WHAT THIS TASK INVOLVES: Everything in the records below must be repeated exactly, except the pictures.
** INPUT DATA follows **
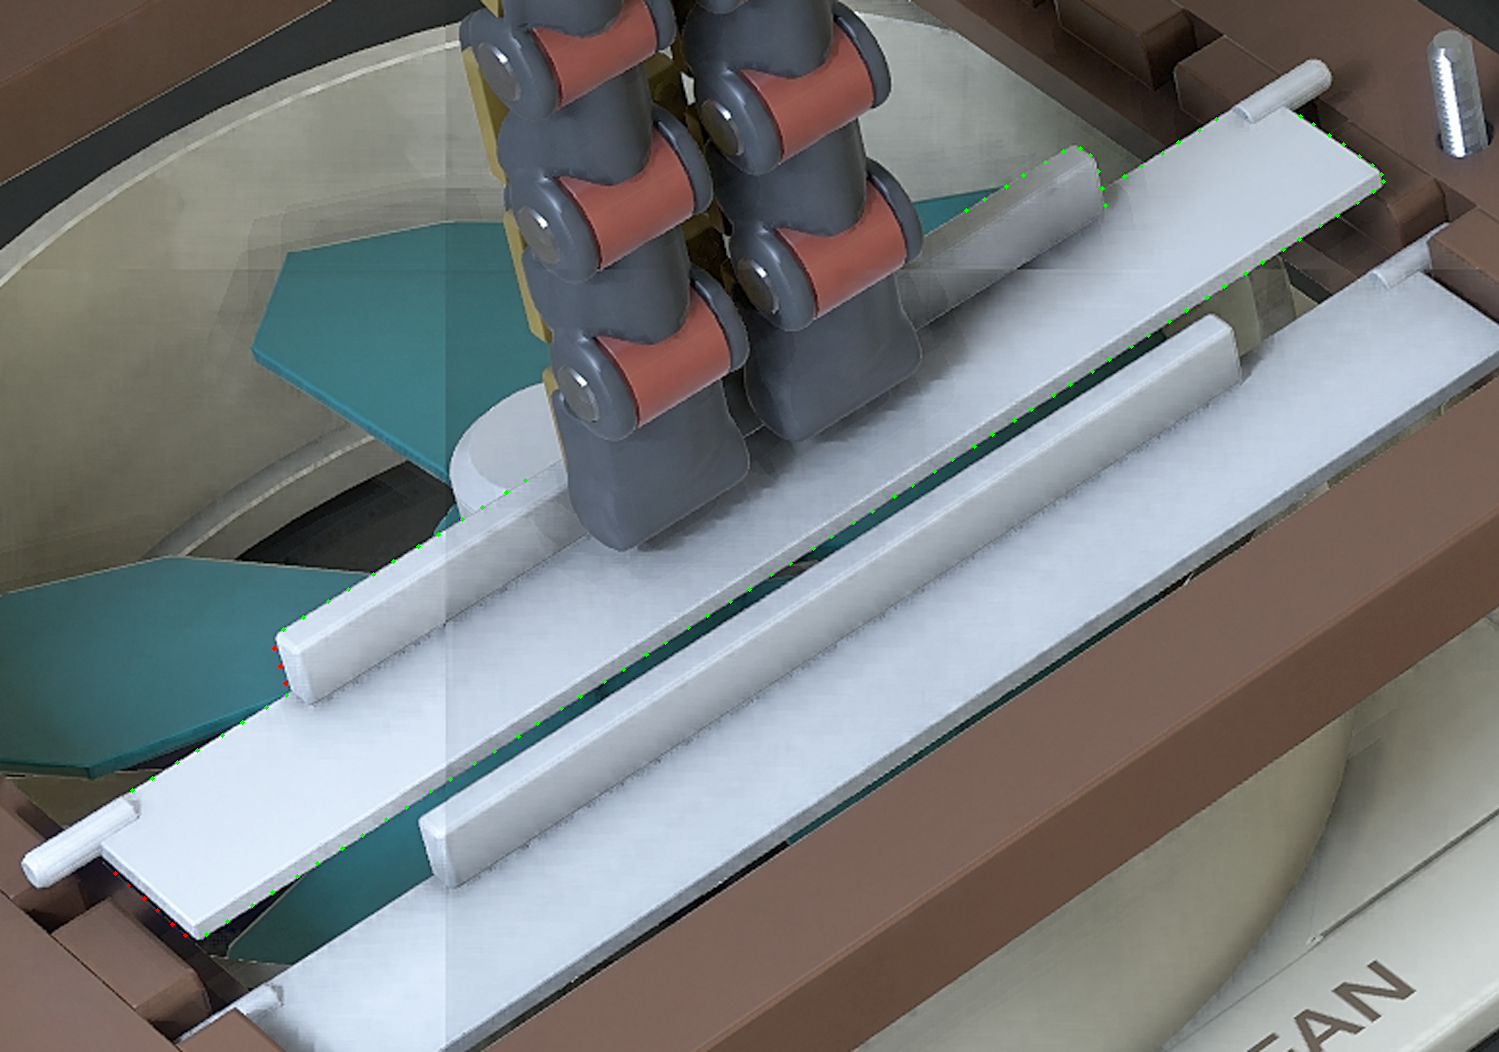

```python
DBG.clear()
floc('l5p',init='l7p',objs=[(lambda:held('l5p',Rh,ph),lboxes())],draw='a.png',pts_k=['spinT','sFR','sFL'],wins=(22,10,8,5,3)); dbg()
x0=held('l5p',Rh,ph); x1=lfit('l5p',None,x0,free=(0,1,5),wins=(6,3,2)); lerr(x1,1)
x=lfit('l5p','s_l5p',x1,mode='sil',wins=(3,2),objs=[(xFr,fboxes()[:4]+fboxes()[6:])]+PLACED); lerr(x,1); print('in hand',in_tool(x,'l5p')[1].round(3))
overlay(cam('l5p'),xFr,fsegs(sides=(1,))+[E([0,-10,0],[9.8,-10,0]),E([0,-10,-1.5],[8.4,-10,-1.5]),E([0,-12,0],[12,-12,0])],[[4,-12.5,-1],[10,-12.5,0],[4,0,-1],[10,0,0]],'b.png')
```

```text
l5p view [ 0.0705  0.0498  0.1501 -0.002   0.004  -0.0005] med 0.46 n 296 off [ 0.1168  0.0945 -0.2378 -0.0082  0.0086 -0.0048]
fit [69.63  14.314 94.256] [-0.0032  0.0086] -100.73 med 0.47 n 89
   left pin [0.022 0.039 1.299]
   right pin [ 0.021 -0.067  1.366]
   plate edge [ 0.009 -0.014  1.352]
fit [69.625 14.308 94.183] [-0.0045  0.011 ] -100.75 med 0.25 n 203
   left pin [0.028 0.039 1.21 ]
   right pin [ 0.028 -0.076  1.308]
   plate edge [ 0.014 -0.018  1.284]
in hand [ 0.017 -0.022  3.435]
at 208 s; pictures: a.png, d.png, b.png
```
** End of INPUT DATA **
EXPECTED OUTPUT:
```python
DBG.clear()
floc('l5p',init='l7p',objs=[(lambda:held('l5p',Rh,ph),lboxes())],draw='a.png',pts_k=['spinT','sFR','sFL'],wins=(22,10,8,5,3)); dbg()
x0=held('l5p',Rh,ph); x1=lfit('l5p',None,x0,free=(0,1,5),wins=(6,3,2)); lerr(x1,1)
x=lfit('l5p','s_l5p',x1,mode='sil',wins=(3,2),objs=[(xFr,fboxes()[:4]+fboxes()[6:])]+PLACED); lerr(x,1); print('in hand',in_tool(x,'l5p')[1].round(3))
overlay(cam('l5p'),xFr,fsegs(sides=(1,))+[E([0,-10,0],[9.8,-10,0]),E([0,-10,-1.5],[8.4,-10,-1.5]),E([0,-12,0],[12,-12,0])],[[4,-12.5,-1],[10,-12.5,0],[4,0,-1],[10,0,0]],'b.png')
```

```text
l5p view [ 0.0705  0.0498  0.1501 -0.002   0.004  -0.0005] med 0.46 n 296 off [ 0.1168  0.0945 -0.2378 -0.0082  0.0086 -0.0048]
fit [69.63  14.314 94.256] [-0.0032  0.0086] -100.73 med 0.47 n 89
   left pin [0.022 0.039 1.299]
   right pin [ 0.021 -0.067  1.366]
   plate edge [ 0.009 -0.014  1.352]
fit [69.625 14.308 94.183] [-0.0045  0.011 ] -100.75 med 0.25 n 203
   left pin [0.028 0.039 1.21 ]
   right pin [ 0.028 -0.076  1.308]
   plate edge [ 0.014 -0.018  1.284]
in hand [ 0.017 -0.022  3.435]
at 208 s; pictures: a.png, d.png, b.png
```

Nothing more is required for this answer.